As described above, the present invention is configured such that two storage areas each forming a pair are provided in a storage element, and input signals are simultaneously stored in these storage areas.
A failure can be detected by comparing the signals stored in the two storage areas of the active system, and in that case, the storage area is changed to the two storage areas of the standby system so that the switching to the standby system is instantaneous. It is possible to operate the device even when the device does not have a spare configuration and even before the repair is performed, thereby avoiding disconnection of communication, and obtaining an economical and highly reliable signal processing device. be able to.

[Brief description of the drawings]

FIG. 1 is a block diagram of a first embodiment of the present invention, FIG. 2 is a block diagram of a second embodiment of the present invention, and FIG. 3 is a block diagram of a conventional signal processing device. 1,2 ... RAM, 3,4 ... Switcher, 5 ... Address counter, 6 ... Address control circuit, 7 ... Switching circuit, 11, 11A
… RAM, 12A, 12B… Switcher, 13… Address counter, 14… Address control circuit, 15… Comparison circuit, 16…
Latch circuit, 17 ... Latch timing generation circuit.

Claims (1)

(57) [Claims] 1. A signal processing apparatus comprising a storage element for storing a signal inputted in a fixed state, and outputting the stored signal in a predetermined state, wherein said storage element is a pair.

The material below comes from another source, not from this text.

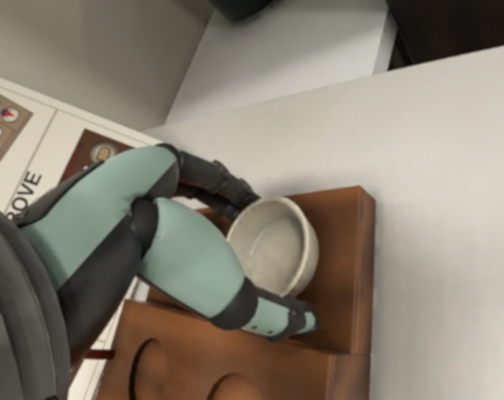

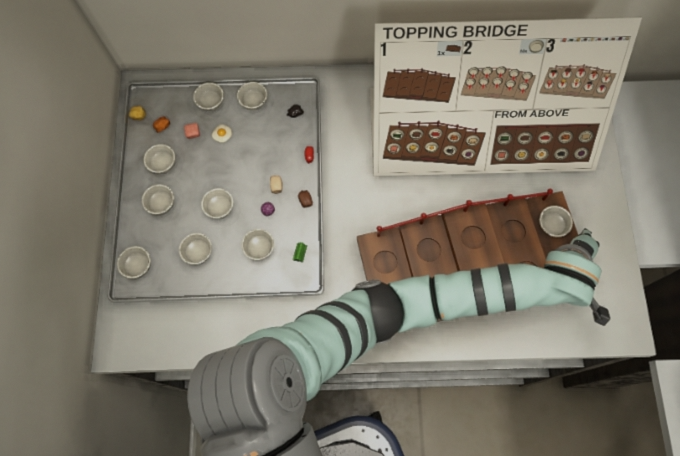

It has a total of four storage areas consisting of a working signal storage area and a working monitoring area to be formed and a spare signal storage area and a spare monitoring area forming another pair, and is configured to simultaneously store input signals in the four storage areas. Means for selecting one of the working signal storage area and the protection signal storage area; means for selecting one of the working monitoring area and the protection monitoring area; and the pair selected by the selection means. Means for comparing the output read from the storage area or the output read from the other pair of storage lilia bit by bit; Signal processing apparatus characterized by comprising means for changing the storage area of one pair storing an input signal corresponding to the bit by work in a storage area of the other pair.